Cellular (LTE) models have a built-in radio that connects to your carrier’s network. This turns the watch into a standalone device: you can leave your phone at home and still make calls, send texts, stream music, use voice assistants, and make contactless payments. This is particularly useful during exercise, travel, or emergencies when your phone isn’t accessible. LTE models cost more upfront and require an additional monthly line on your phone plan, typically around $10.

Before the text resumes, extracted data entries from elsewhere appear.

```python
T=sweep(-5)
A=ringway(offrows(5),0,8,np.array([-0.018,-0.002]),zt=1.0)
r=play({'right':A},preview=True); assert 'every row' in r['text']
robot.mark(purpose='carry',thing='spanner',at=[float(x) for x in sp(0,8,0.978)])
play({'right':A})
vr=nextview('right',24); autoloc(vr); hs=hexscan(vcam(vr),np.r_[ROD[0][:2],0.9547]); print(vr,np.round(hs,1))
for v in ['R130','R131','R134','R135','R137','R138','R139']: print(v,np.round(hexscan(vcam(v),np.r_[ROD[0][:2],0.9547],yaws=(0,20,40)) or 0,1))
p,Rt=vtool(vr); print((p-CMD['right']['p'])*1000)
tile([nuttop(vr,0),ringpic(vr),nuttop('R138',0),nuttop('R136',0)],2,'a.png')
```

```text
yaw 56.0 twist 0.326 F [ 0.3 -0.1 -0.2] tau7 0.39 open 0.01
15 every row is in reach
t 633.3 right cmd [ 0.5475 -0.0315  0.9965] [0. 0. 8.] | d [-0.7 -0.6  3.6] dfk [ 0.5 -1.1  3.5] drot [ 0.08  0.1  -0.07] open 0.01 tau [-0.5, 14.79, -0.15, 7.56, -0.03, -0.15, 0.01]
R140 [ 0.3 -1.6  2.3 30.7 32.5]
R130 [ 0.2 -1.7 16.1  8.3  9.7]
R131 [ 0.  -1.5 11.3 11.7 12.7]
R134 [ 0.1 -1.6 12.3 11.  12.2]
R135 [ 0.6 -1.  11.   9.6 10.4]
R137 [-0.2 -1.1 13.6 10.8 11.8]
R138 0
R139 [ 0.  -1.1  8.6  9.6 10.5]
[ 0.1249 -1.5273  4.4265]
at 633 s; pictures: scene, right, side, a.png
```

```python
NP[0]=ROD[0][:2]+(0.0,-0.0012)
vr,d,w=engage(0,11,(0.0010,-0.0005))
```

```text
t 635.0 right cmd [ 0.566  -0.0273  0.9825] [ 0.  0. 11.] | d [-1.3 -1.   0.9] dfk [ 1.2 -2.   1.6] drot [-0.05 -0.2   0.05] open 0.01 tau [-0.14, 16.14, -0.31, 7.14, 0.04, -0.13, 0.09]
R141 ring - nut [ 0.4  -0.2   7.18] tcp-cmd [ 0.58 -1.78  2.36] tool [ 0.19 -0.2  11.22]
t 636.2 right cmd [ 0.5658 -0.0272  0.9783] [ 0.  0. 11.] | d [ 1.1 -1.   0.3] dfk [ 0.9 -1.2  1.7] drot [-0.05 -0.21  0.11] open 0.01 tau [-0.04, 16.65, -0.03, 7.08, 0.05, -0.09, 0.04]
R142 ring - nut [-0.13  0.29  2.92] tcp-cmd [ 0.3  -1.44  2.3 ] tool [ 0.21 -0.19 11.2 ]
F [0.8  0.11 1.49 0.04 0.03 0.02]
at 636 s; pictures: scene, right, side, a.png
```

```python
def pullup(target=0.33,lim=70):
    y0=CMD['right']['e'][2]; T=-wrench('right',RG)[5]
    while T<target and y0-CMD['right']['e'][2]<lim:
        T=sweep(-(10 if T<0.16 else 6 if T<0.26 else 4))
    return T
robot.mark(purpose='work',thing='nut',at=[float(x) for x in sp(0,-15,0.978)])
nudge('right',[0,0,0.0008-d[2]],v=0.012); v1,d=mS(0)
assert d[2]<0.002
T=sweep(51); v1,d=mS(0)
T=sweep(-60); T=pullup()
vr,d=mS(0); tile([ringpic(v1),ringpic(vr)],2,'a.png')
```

How You Interact With the Screen
The primary input method is the touchscreen. You swipe between screens, tap to select, and use small on-screen keyboards or preset replies for messages. Most watches also support voice input through assistants like Siri, Google Assistant, or Bixby for dictating messages, setting timers, or running quick searches.
Physical controls vary by brand. Apple Watch uses a rotating digital crown on the side that lets you scroll through lists and zoom into maps without blocking the small screen with your finger. Samsung’s older Galaxy Watch models used a rotating bezel around the display. Garmin watches rely on physical buttons rather than touchscreens during workouts, since buttons are easier to press with sweaty or gloved hands. Some newer Apple Watch models also support a double-tap gesture, where you pinch your index finger and thumb together to answer calls or dismiss alerts without touching the screen at all.
What Most People Actually Use Them For
The daily reality of owning a smartwatch centers on a few core functions. Notifications are the feature most people rely on: seeing texts, emails, and app alerts on your wrist without pulling out your phone. Fitness tracking is the second pillar, covering step counts, workout logging with GPS routes, and continuous heart rate monitoring. Sleep tracking has become increasingly common, with watches monitoring sleep stages and blood oxygen levels overnight.
Beyond those basics, contactless payments let you tap your wrist at checkout. Navigation apps can give turn-by-turn directions through gentle vibrations. And for people managing health conditions, features like irregular heart rhythm alerts and blood oxygen monitoring provide a passive layer of awareness that didn’t exist in consumer devices a decade ago. The watch won’t replace your doctor, but it can flag something worth investigating before you’d otherwise notice it.